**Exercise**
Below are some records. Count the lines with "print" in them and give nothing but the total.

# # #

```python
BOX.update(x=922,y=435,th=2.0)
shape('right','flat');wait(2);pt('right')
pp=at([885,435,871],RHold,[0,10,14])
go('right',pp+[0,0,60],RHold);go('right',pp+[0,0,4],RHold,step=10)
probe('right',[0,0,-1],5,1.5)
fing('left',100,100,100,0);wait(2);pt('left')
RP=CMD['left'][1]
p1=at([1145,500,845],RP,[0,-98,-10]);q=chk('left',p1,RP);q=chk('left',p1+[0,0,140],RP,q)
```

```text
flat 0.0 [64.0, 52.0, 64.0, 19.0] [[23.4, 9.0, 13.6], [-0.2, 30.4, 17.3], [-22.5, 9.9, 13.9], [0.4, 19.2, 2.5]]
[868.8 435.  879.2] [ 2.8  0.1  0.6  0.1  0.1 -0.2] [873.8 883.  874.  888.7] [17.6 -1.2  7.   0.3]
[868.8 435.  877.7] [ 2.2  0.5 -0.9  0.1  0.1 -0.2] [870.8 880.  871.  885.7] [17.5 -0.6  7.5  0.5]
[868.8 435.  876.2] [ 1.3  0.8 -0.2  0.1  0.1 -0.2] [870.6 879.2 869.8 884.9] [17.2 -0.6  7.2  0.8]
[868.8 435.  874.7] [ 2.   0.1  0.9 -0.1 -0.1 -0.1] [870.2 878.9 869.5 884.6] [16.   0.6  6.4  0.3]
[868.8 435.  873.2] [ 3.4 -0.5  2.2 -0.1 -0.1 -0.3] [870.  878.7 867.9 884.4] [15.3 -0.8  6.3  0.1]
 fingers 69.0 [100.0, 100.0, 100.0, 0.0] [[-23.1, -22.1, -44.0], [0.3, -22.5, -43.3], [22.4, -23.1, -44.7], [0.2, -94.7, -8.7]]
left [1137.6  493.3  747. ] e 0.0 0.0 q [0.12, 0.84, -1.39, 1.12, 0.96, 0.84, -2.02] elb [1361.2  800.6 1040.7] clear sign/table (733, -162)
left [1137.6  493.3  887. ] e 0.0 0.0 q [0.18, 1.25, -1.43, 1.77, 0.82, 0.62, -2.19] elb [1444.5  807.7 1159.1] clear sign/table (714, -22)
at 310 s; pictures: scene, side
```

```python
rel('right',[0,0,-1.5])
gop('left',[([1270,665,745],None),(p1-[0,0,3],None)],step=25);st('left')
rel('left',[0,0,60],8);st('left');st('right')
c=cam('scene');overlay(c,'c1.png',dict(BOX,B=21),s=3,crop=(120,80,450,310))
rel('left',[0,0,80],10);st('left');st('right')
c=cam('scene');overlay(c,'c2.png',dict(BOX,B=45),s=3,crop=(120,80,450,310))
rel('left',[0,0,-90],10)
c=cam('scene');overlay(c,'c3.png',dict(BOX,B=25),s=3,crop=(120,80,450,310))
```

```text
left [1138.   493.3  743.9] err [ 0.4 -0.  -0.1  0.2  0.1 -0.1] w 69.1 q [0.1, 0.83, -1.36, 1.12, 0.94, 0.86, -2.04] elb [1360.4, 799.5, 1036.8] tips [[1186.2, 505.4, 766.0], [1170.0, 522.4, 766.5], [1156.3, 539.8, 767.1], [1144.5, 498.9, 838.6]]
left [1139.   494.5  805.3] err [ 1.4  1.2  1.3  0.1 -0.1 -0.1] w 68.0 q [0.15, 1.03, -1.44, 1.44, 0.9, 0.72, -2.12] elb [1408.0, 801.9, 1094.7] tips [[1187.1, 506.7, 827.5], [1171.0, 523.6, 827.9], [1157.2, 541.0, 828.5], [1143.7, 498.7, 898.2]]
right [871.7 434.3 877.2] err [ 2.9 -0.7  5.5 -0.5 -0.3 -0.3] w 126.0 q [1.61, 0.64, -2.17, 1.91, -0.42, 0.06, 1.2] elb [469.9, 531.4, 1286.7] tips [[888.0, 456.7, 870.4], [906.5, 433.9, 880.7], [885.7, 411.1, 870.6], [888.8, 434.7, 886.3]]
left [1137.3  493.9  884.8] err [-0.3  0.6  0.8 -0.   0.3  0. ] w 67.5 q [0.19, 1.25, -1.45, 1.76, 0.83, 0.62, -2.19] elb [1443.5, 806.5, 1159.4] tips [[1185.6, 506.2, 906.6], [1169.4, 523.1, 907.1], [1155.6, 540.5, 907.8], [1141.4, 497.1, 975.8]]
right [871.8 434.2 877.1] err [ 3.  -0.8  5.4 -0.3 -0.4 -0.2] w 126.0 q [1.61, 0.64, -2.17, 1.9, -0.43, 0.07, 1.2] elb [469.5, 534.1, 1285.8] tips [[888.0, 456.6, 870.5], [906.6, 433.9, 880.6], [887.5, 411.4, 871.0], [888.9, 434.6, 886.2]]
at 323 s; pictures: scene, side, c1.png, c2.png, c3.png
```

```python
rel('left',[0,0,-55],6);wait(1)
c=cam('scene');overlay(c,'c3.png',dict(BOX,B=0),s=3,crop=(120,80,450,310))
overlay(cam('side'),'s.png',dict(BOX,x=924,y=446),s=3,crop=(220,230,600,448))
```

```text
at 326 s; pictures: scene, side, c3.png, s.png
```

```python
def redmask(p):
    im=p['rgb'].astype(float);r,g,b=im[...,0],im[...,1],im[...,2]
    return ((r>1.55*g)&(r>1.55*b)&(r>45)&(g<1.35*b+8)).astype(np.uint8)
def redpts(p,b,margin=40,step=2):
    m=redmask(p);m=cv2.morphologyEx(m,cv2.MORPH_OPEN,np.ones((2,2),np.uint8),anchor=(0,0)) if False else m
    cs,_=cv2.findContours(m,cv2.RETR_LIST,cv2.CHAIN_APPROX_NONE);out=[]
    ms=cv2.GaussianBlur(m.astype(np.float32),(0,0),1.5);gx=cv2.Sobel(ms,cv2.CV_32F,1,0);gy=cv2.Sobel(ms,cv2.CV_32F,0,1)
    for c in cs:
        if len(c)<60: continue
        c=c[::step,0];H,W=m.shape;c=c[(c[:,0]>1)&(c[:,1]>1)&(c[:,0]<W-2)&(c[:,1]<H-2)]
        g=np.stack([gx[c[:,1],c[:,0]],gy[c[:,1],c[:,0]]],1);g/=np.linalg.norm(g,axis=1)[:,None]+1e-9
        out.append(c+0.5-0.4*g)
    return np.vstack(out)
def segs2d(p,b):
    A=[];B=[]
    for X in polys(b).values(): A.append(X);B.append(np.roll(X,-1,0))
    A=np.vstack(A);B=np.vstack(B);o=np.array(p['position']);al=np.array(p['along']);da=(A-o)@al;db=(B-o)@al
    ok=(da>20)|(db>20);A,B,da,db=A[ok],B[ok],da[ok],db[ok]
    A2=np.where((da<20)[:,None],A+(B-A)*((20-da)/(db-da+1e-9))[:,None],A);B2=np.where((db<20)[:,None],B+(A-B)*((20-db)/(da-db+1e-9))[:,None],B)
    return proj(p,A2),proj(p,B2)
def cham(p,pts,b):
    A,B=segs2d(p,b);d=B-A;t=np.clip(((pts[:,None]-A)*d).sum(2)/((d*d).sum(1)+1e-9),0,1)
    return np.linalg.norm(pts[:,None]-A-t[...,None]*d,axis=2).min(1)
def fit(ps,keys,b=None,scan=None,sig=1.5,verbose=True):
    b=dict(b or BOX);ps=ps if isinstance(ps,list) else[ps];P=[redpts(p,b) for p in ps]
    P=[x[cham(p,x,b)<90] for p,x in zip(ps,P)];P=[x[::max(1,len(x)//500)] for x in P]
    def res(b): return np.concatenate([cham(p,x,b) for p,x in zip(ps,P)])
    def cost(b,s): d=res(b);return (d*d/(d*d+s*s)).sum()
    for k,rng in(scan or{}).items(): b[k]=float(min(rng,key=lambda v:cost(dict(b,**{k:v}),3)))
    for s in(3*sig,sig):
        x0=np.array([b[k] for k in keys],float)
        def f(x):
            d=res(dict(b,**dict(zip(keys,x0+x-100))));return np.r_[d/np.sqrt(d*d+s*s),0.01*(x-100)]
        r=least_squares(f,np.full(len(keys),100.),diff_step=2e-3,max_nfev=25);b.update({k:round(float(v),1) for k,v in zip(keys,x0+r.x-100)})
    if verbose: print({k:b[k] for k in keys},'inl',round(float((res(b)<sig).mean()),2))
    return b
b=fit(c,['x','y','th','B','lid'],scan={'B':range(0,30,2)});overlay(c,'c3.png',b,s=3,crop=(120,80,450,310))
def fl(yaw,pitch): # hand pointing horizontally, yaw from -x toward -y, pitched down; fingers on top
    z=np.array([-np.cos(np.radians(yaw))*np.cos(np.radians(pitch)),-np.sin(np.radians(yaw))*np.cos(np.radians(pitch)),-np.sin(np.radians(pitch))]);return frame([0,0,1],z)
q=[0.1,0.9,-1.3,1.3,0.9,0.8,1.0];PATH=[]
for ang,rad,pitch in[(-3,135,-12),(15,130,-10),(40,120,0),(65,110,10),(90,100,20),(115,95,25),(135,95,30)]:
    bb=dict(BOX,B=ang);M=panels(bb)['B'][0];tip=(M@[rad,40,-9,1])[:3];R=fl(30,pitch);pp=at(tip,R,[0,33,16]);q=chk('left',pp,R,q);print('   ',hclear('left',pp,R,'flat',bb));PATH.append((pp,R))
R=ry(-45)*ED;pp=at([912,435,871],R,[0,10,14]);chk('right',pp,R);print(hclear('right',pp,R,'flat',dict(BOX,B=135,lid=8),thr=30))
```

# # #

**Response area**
3